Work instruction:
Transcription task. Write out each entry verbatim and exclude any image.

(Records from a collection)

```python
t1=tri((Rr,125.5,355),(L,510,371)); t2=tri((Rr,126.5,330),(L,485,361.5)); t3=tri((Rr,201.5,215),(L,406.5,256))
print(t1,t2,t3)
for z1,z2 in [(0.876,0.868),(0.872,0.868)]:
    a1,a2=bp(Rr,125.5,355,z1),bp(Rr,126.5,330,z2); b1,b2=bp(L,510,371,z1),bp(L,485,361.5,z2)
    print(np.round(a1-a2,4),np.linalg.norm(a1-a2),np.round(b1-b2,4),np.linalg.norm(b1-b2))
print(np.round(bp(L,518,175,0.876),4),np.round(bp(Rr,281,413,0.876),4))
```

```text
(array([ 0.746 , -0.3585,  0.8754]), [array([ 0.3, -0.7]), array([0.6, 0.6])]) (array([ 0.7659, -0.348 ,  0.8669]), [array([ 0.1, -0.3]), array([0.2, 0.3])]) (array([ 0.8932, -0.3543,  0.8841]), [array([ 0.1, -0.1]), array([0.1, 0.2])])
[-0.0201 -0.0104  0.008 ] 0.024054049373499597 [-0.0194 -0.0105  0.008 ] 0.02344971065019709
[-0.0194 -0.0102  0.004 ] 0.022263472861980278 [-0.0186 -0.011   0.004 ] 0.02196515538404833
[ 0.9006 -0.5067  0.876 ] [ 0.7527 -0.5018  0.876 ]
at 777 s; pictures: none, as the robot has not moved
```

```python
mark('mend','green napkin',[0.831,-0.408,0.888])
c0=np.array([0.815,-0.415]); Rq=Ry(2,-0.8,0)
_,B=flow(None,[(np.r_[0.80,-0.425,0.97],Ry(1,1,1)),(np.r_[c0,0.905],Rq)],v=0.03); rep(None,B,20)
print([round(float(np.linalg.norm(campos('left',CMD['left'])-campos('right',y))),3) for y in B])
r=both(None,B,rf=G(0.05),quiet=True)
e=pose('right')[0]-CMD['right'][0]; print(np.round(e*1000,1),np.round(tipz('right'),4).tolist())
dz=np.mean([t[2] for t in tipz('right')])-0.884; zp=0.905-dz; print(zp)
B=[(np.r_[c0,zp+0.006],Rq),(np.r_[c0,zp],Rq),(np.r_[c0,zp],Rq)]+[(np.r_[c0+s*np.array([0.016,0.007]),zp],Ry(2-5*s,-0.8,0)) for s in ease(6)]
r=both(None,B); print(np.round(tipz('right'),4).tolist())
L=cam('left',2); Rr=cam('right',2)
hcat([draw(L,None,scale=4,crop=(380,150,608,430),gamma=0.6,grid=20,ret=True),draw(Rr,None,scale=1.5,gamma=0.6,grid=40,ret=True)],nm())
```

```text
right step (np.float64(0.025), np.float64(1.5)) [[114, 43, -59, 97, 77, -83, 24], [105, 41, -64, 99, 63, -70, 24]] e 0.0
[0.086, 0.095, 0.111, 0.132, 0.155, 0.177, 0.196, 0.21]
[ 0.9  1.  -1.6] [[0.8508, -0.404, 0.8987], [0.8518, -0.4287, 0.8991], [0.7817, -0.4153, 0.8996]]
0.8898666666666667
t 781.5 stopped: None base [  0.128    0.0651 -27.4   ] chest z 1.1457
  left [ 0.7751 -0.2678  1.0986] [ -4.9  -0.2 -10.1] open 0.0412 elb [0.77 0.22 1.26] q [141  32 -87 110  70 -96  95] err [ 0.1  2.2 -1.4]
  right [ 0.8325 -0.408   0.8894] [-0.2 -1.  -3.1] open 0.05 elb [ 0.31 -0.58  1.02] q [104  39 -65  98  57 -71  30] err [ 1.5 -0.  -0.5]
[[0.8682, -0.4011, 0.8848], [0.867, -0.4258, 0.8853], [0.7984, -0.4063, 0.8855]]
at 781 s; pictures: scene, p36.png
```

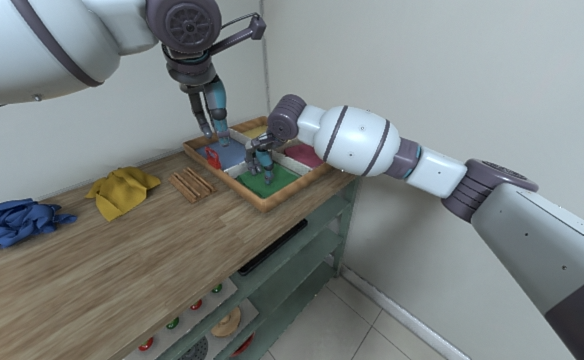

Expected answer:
```python
t1=tri((Rr,125.5,355),(L,510,371)); t2=tri((Rr,126.5,330),(L,485,361.5)); t3=tri((Rr,201.5,215),(L,406.5,256))
print(t1,t2,t3)
for z1,z2 in [(0.876,0.868),(0.872,0.868)]:
    a1,a2=bp(Rr,125.5,355,z1),bp(Rr,126.5,330,z2); b1,b2=bp(L,510,371,z1),bp(L,485,361.5,z2)
    print(np.round(a1-a2,4),np.linalg.norm(a1-a2),np.round(b1-b2,4),np.linalg.norm(b1-b2))
print(np.round(bp(L,518,175,0.876),4),np.round(bp(Rr,281,413,0.876),4))
```

```text
(array([ 0.746 , -0.3585,  0.8754]), [array([ 0.3, -0.7]), array([0.6, 0.6])]) (array([ 0.7659, -0.348 ,  0.8669]), [array([ 0.1, -0.3]), array([0.2, 0.3])]) (array([ 0.8932, -0.3543,  0.8841]), [array([ 0.1, -0.1]), array([0.1, 0.2])])
[-0.0201 -0.0104  0.008 ] 0.024054049373499597 [-0.0194 -0.0105  0.008 ] 0.02344971065019709
[-0.0194 -0.0102  0.004 ] 0.022263472861980278 [-0.0186 -0.011   0.004 ] 0.02196515538404833
[ 0.9006 -0.5067  0.876 ] [ 0.7527 -0.5018  0.876 ]
at 777 s; pictures: none, as the robot has not moved
```

```python
mark('mend','green napkin',[0.831,-0.408,0.888])
c0=np.array([0.815,-0.415]); Rq=Ry(2,-0.8,0)
_,B=flow(None,[(np.r_[0.80,-0.425,0.97],Ry(1,1,1)),(np.r_[c0,0.905],Rq)],v=0.03); rep(None,B,20)
print([round(float(np.linalg.norm(campos('left',CMD['left'])-campos('right',y))),3) for y in B])
r=both(None,B,rf=G(0.05),quiet=True)
e=pose('right')[0]-CMD['right'][0]; print(np.round(e*1000,1),np.round(tipz('right'),4).tolist())
dz=np.mean([t[2] for t in tipz('right')])-0.884; zp=0.905-dz; print(zp)
B=[(np.r_[c0,zp+0.006],Rq),(np.r_[c0,zp],Rq),(np.r_[c0,zp],Rq)]+[(np.r_[c0+s*np.array([0.016,0.007]),zp],Ry(2-5*s,-0.8,0)) for s in ease(6)]
r=both(None,B); print(np.round(tipz('right'),4).tolist())
L=cam('left',2); Rr=cam('right',2)
hcat([draw(L,None,scale=4,crop=(380,150,608,430),gamma=0.6,grid=20,ret=True),draw(Rr,None,scale=1.5,gamma=0.6,grid=40,ret=True)],nm())
```

```text
right step (np.float64(0.025), np.float64(1.5)) [[114, 43, -59, 97, 77, -83, 24], [105, 41, -64, 99, 63, -70, 24]] e 0.0
[0.086, 0.095, 0.111, 0.132, 0.155, 0.177, 0.196, 0.21]
[ 0.9  1.  -1.6] [[0.8508, -0.404, 0.8987], [0.8518, -0.4287, 0.8991], [0.7817, -0.4153, 0.8996]]
0.8898666666666667
t 781.5 stopped: None base [  0.128    0.0651 -27.4   ] chest z 1.1457
  left [ 0.7751 -0.2678  1.0986] [ -4.9  -0.2 -10.1] open 0.0412 elb [0.77 0.22 1.26] q [141  32 -87 110  70 -96  95] err [ 0.1  2.2 -1.4]
  right [ 0.8325 -0.408   0.8894] [-0.2 -1.  -3.1] open 0.05 elb [ 0.31 -0.58  1.02] q [104  39 -65  98  57 -71  30] err [ 1.5 -0.  -0.5]
[[0.8682, -0.4011, 0.8848], [0.867, -0.4258, 0.8853], [0.7984, -0.4063, 0.8855]]
at 781 s; pictures: scene, p36.png
```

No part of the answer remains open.